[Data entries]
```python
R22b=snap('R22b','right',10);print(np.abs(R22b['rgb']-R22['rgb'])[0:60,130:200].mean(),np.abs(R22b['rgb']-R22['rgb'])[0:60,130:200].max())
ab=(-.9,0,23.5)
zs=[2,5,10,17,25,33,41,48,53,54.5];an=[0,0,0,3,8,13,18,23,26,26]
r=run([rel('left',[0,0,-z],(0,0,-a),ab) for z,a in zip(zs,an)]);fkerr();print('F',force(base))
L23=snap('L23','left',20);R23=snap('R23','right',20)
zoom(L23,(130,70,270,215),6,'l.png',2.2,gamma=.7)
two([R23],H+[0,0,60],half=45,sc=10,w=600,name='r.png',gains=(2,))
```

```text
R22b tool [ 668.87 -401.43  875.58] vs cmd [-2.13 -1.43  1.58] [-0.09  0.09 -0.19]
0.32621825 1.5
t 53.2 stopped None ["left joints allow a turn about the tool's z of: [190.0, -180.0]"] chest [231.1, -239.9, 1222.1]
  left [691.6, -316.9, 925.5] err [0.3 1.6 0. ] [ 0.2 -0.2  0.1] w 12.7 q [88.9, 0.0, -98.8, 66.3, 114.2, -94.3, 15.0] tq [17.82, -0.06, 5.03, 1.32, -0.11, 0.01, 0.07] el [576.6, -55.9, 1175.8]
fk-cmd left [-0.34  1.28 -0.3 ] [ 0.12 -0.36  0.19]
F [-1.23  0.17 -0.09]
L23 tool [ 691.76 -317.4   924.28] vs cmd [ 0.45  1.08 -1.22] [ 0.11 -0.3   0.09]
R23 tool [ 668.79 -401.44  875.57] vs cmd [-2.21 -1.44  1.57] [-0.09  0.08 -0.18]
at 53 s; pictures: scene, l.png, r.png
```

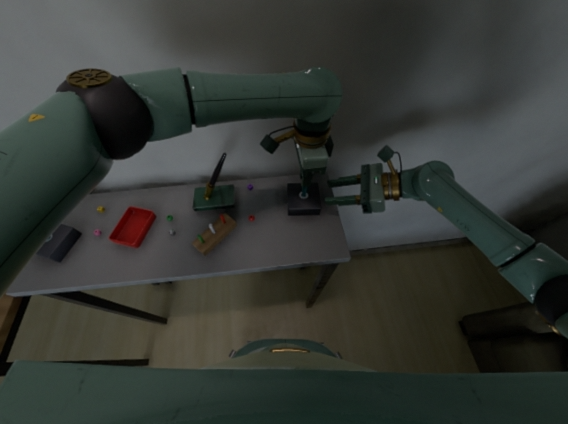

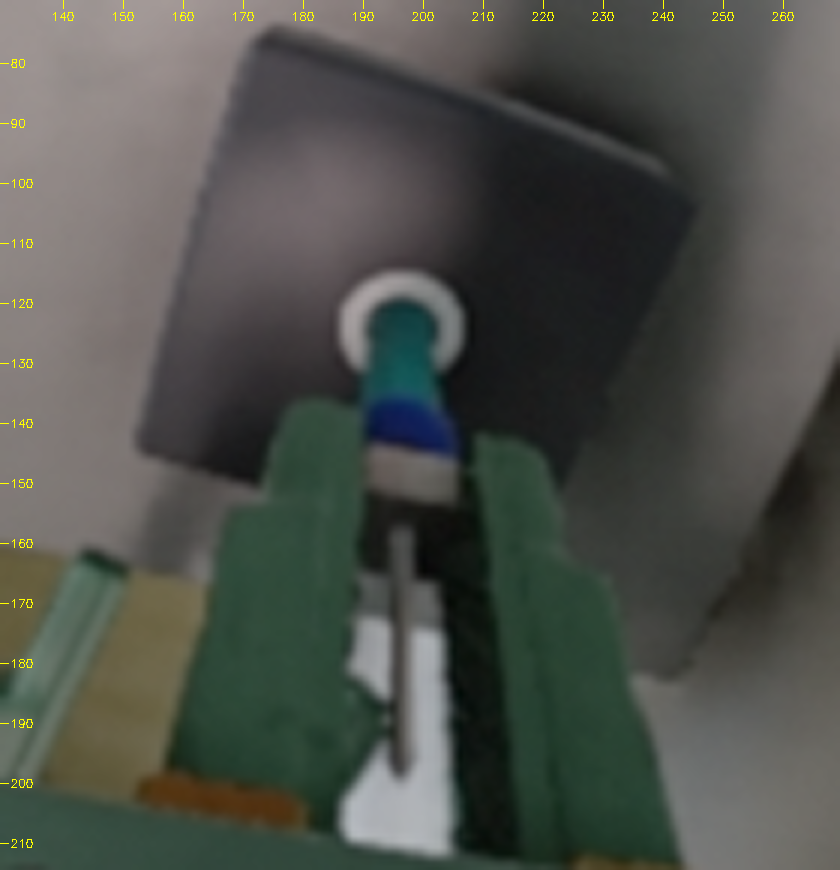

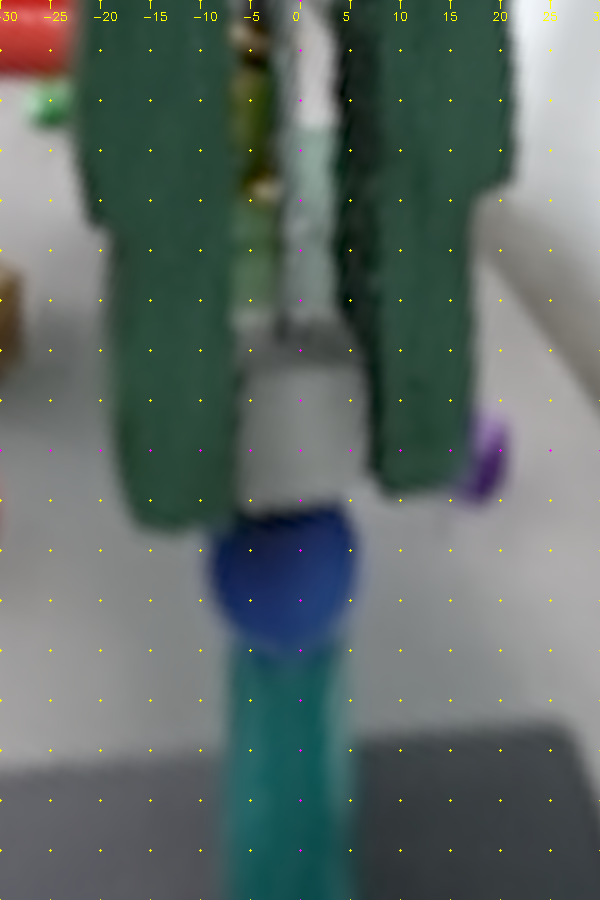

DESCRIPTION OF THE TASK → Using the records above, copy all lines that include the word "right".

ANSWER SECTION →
R22b=snap('R22b','right',10);print(np.abs(R22b['rgb']-R22['rgb'])[0:60,130:200].mean(),np.abs(R22b['rgb']-R22['rgb'])[0:60,130:200].max())
L23=snap('L23','left',20);R23=snap('R23','right',20)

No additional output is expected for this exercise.